One day while in the hospital, a nurse took Benjamin out for her daily walk. But it wasn’t just any regular walk down the hall. She started to notice the nurse was pushing her to go farther than she previously had, and before she could piece together why, she was in front of Brandon, who proposed doing the rest of their lives together, not just surgery.
In addition to gaining a fiancé, Benjamin also gained another family member.
“It was an amazing feeling,” Benjamin said about getting to meet the woman whose life she helped save. “Because Peggy lost her son, one of the first things she said to us (Benjamin and Brandon) was that she gained children. And that was probably the most heartwarming thing. After everything that she went through, everything she experienced, to be considered as her family member, that’s truly amazing.”
“I told her when I saw her come into my hospital room for the first time that I felt that she was an angel sent to me by God,” Miller said. “Her life definitely has a purpose. Her heart and her soul are as beautiful as she is. How a complete stranger would make that type of sacrifice — I am truly blessed to have her in my life.”
Still, not many people are aware that they can make the same sacrifice that Benjamin did.
“The problem with living donor liver transplants is that most people don’t know about it or are not made aware that it’s an option,” Humar explained. “We often hear from patients who are at the last stages or who are recovered from other programs, and they say, ‘Oh, I never knew that this was an option that my family member could be a donor for myself. Otherwise, I would have asked them.’ It’s probably one of the most important aspects of living donor liver transplants, this general awareness of it so that people know that it’s an option.”
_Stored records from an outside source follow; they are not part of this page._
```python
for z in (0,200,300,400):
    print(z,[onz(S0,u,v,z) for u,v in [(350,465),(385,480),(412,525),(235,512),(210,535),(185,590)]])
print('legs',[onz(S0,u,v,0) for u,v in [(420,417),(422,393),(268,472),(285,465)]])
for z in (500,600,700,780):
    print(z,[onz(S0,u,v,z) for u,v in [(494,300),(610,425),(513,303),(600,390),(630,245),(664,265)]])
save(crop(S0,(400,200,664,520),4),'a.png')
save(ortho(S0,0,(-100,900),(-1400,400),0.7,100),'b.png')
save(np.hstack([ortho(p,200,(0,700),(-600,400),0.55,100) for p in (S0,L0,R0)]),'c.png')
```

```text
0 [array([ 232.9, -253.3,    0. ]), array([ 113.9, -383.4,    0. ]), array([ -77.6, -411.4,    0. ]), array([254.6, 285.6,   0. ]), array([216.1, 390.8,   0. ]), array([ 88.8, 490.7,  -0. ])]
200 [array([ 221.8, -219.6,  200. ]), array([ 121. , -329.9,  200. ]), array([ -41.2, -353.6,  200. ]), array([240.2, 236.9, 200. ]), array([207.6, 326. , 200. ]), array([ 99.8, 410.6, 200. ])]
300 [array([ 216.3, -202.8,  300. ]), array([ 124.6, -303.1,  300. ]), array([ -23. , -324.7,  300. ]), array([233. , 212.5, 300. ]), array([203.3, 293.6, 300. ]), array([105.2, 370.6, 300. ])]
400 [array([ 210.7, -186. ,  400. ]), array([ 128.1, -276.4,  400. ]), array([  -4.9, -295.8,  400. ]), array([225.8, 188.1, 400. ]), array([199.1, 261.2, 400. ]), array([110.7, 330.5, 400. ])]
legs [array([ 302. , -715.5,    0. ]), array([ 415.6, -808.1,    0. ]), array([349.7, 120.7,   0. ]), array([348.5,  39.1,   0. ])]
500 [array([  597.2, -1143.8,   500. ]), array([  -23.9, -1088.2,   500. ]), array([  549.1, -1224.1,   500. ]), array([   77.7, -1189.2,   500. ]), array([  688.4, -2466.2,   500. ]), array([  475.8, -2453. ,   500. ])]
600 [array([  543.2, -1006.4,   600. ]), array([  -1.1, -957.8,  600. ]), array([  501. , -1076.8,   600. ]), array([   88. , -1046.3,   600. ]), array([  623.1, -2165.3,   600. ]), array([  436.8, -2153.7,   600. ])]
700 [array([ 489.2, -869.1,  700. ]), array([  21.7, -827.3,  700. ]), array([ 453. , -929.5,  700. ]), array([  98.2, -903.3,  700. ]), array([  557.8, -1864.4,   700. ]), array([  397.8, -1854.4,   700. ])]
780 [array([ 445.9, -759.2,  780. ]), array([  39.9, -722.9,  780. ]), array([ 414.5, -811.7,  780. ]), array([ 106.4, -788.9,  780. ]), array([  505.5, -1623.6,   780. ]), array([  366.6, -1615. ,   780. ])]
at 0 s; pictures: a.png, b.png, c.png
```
Humar further explained that the majority of transplanted livers in the United States come from a deceased donor. However, living donations tend to be more common for kidneys because a donor has two, which means removing one can be easier than removing part of a liver. Since the liver can regenerate within six to eight weeks, it is possible to donate a certain portion of it.
For Miller, Benjamin’s selfless donation has encouraged her to share her story more and to bring awareness to the opportunities for living donations.
“Be a hero. It not only affects that individual, but the entire support group that was supporting that individual. You would be a hero to many, many people, not just the recipient,” Miller said. “Leave your mark. Leave your love and your generosity.”